Print: On Paper Selection
Paper selection is typically the last decision in a print project. It should be the first. The substrate determines everything that follows: ink density, image reproduction, tactile response, perceived value, even the sound the piece makes when handled. Choosing paper after the design is complete is like selecting a site after the building is designed.
Three Papers
The studio works primarily with three paper families, each for specific reasons.
Munken Lynx, from Arctic Paper, is the default for text-heavy pieces. It is an uncoated, cream-white stock with good opacity and a surface that holds small type cleanly. At 120gsm it has enough weight for a business card without feeling heavy. The warmth of the base color flatters Pantone spot colors, particularly in the warm grey and earth tone range.
Fedrigoni Sirio Color provides solid-dyed stock in a range that includes several muted tones useful for brand applications. Because the color runs through the full thickness of the sheet, die-cut edges and torn edges reveal color rather than white core. This detail matters for packaging and promotional materials where edges are visible.

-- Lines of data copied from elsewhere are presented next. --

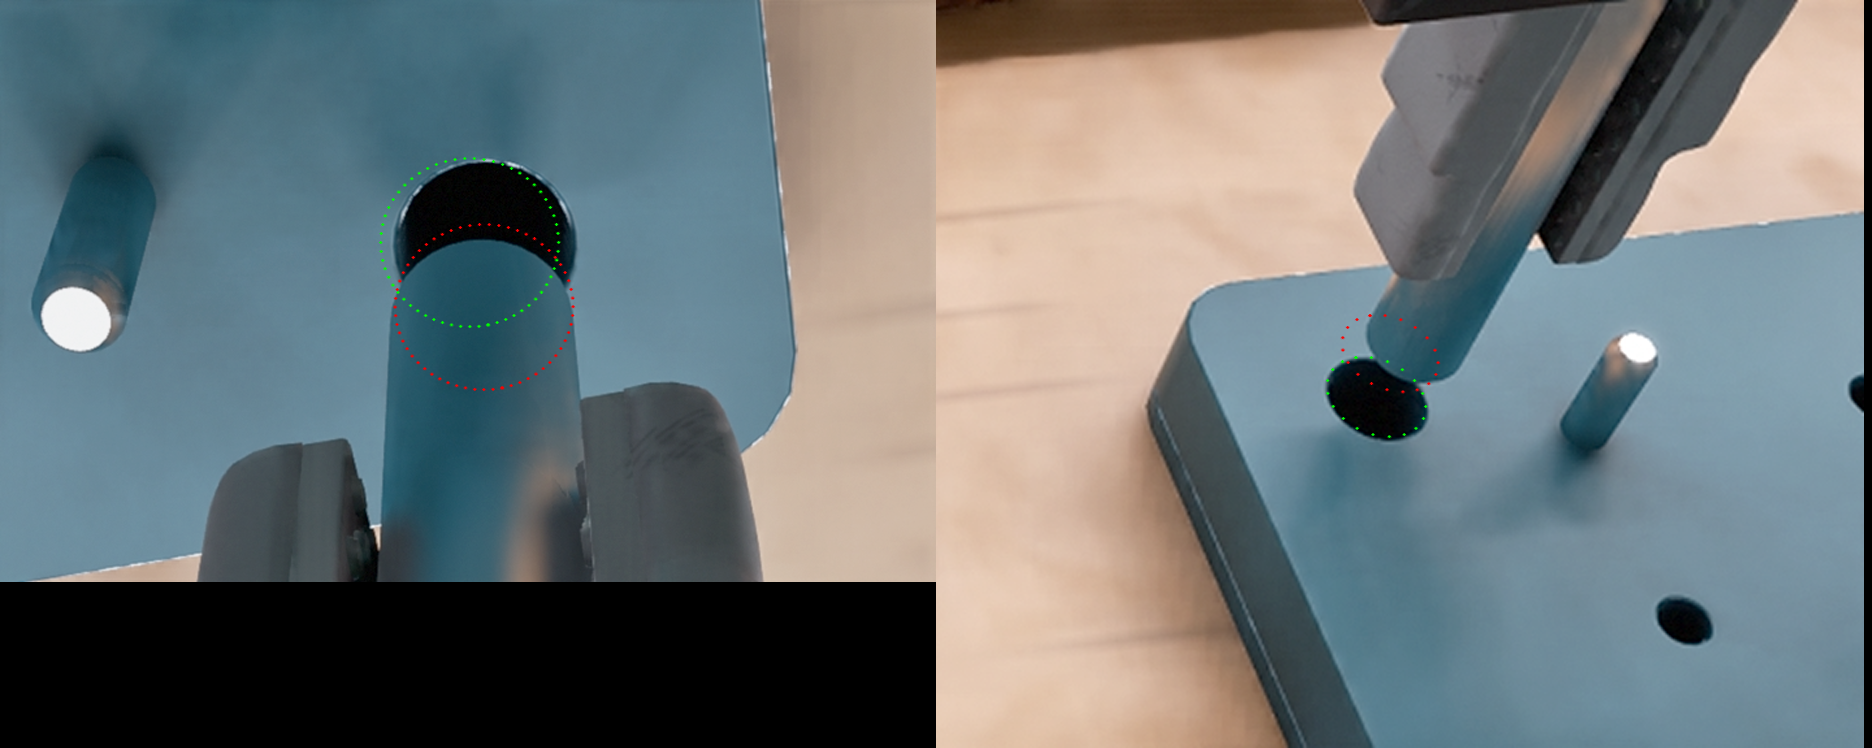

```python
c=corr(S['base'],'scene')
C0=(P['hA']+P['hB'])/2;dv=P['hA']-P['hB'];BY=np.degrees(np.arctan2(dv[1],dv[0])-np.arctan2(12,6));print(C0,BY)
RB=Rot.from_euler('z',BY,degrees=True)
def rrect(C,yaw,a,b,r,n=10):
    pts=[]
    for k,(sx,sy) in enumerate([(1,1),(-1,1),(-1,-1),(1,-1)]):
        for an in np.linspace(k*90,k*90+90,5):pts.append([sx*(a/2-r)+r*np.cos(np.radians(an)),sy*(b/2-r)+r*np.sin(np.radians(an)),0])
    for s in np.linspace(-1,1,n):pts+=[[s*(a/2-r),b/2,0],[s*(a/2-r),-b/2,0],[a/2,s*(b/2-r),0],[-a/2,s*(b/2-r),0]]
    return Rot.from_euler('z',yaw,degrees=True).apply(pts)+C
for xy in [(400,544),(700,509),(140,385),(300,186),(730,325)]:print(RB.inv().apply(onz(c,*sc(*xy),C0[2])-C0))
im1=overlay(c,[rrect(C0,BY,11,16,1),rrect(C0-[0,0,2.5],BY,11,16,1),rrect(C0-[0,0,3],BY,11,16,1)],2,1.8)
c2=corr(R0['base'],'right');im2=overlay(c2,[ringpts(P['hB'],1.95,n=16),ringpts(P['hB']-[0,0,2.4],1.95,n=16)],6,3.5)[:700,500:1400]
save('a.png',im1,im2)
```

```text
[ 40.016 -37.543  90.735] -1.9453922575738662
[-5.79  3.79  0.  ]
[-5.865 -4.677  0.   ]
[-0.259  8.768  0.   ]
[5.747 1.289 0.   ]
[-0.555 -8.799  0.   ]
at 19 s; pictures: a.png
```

Gmund Cotton is a cotton-based stock that behaves differently from wood-pulp papers. It absorbs ink more deeply, creating a slightly softer impression. Letterpress printing on Gmund Cotton produces the tactile depth that clients associate with luxury, though the word luxury is never used in the studio. The correct term is considered.
Weight and Thickness
Clients frequently conflate weight and quality. A 350gsm card is not inherently better than a 250gsm card. It is thicker. Whether thickness serves the design depends on the context. A 250gsm card with a soft surface texture and precise typesetting will feel more considered than a 350gsm card with a glossy laminate and four-color printing.
The studio specifies paper by both weight and caliper (thickness in microns) because the ratio between these values differs across manufacturers. A 300gsm stock from one mill may be noticeably thinner than a 300gsm stock from another, depending on fiber content and calendering.